The chair of the US House of Representative's Committee on Science, Space, and Technology is up for grabs, and ScienceInsider reports that there are three Republican representatives vying for the spot: Lamar Smith (R-TX), James Sensenbrenner (R-WI), and Dana Rohrabacher (R-CA). "All three candidates are conservative Republicans with at least 24 years of service on the science committee," ScienceInsider says. The current chair, Ralph Hall (R-TX), has reached the term limit of six years.
Smith says that as chair of the science committee, he would emphasize plans to support innovation and the economy. "If given the opportunity to chair the Science Committee, I will promote legislation that encourages scientific discoveries, space exploration, and the application of new technologies to expand our economy and create jobs for American workers," he said in a statement to ScienceInsider.
Sensenbrenner then tells ScienceInsider that he'd focus on maintaining peer review, but also on beefing up science education. "When I see surveys that have American students ranked 25th in the world in science and Chinese students ranked first, that's really scary," he says. "I don't know what it will take to wake up everybody to the fact that our standard of living is based on productivity, which is based on math and science and students graduating and inventing and building state of the art things that have never been seen before. Sputnik woke us up out of our sleep back in the 1950s and we may need to have another wake up call to be able to play catch up."

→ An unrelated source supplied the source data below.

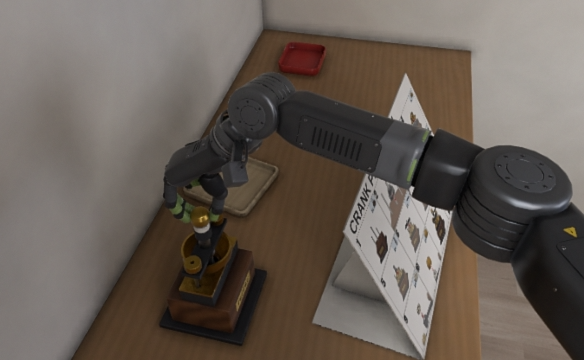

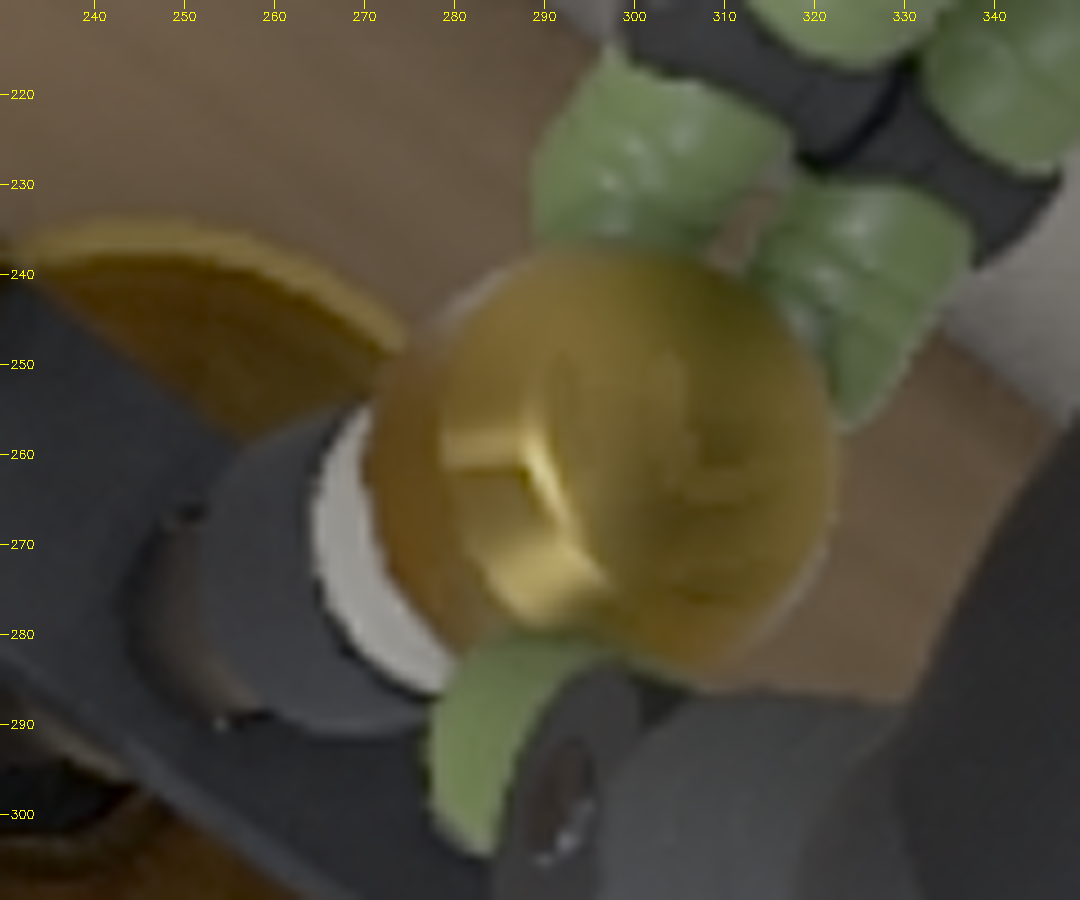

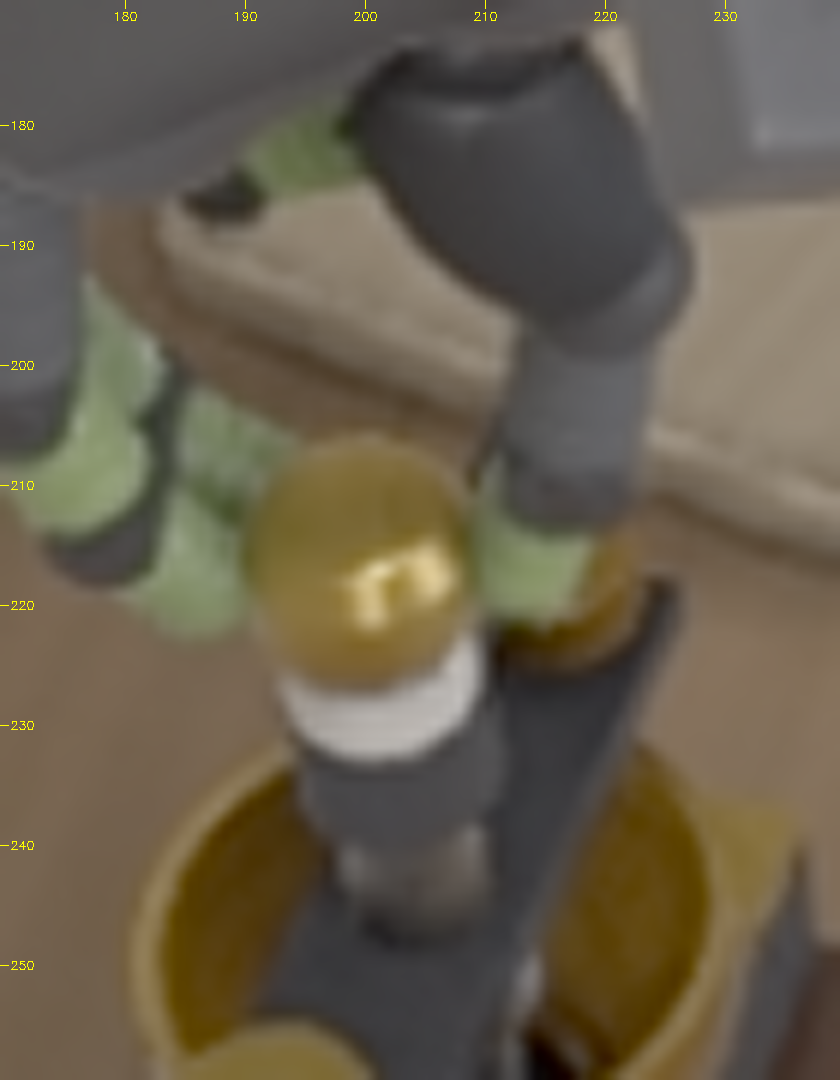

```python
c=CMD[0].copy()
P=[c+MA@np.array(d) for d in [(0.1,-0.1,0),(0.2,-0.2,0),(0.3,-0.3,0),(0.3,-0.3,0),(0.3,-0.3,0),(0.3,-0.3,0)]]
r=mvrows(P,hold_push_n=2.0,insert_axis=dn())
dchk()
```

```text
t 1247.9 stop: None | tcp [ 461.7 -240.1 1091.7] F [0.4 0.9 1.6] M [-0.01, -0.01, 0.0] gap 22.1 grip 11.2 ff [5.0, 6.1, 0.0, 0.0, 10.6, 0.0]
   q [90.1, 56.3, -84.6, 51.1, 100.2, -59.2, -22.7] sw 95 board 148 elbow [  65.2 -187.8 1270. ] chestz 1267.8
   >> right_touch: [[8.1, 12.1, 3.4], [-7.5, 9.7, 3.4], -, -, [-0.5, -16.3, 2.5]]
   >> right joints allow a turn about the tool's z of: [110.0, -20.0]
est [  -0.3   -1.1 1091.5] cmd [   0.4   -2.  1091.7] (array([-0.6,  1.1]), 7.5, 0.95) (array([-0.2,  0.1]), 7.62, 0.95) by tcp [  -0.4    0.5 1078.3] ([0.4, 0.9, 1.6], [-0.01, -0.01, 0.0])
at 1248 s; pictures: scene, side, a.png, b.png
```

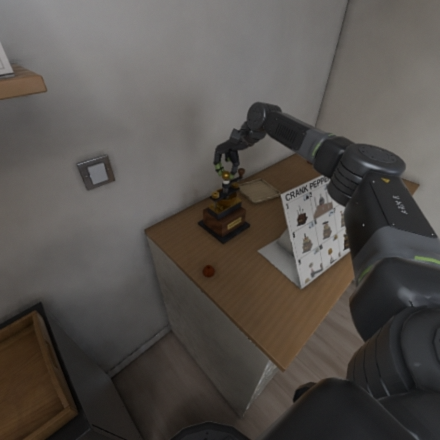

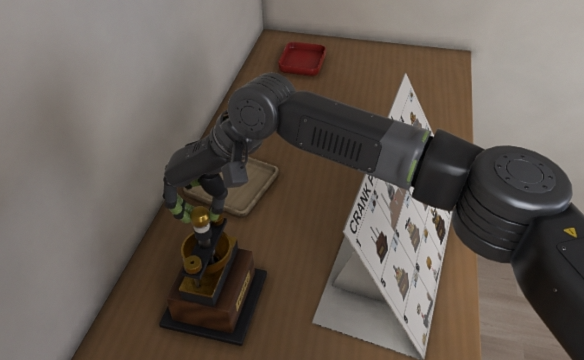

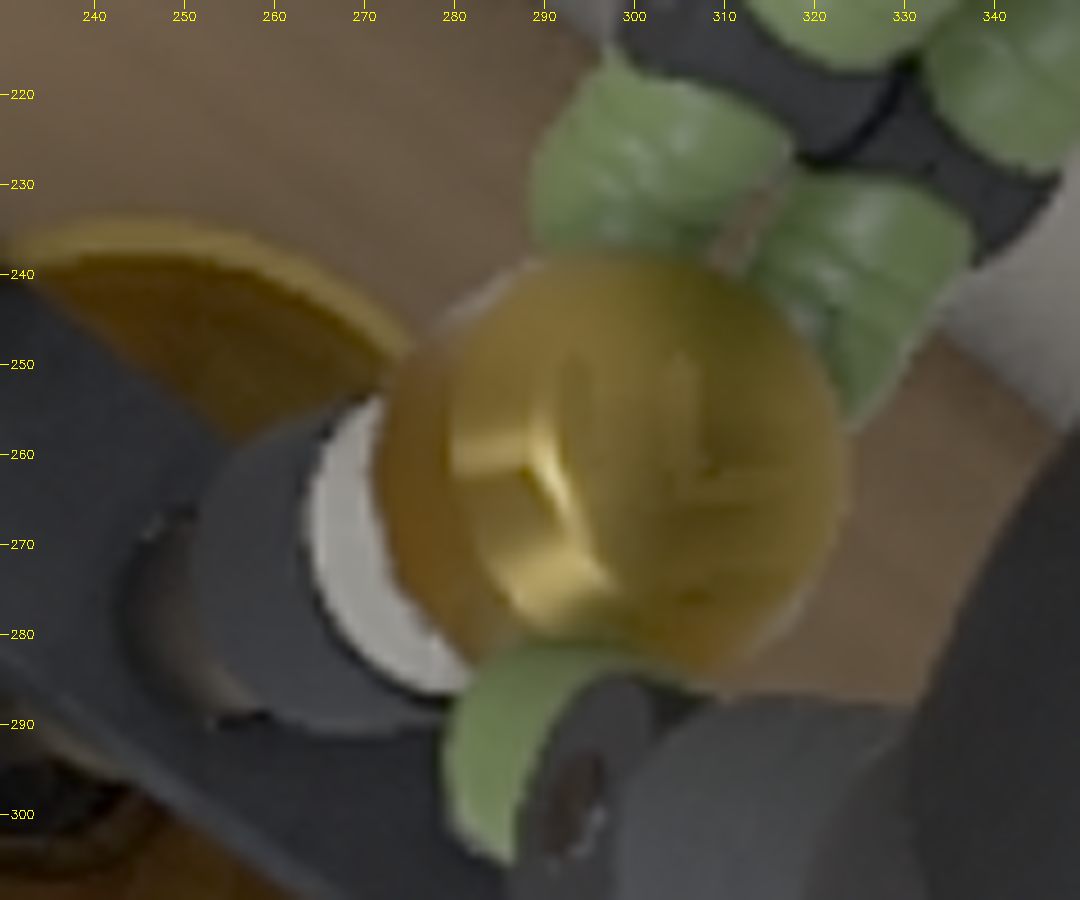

Finally, Rohrbacher says that he offers "energy and passion." He adds that he'll "be finding ways of making the science and technology committee a vehicle for Republican solutions to problems, as opposed to the Democrats' bureaucracy and more government spending."
ScienceInsider notes that "congressional-watchers say that each candidate has influential allies, but they put their money on Smith." Whoever gets the leadership spot of the committee, it adds that "outsiders are predicting the science panel will be far more active than was the case under Hall's leadership."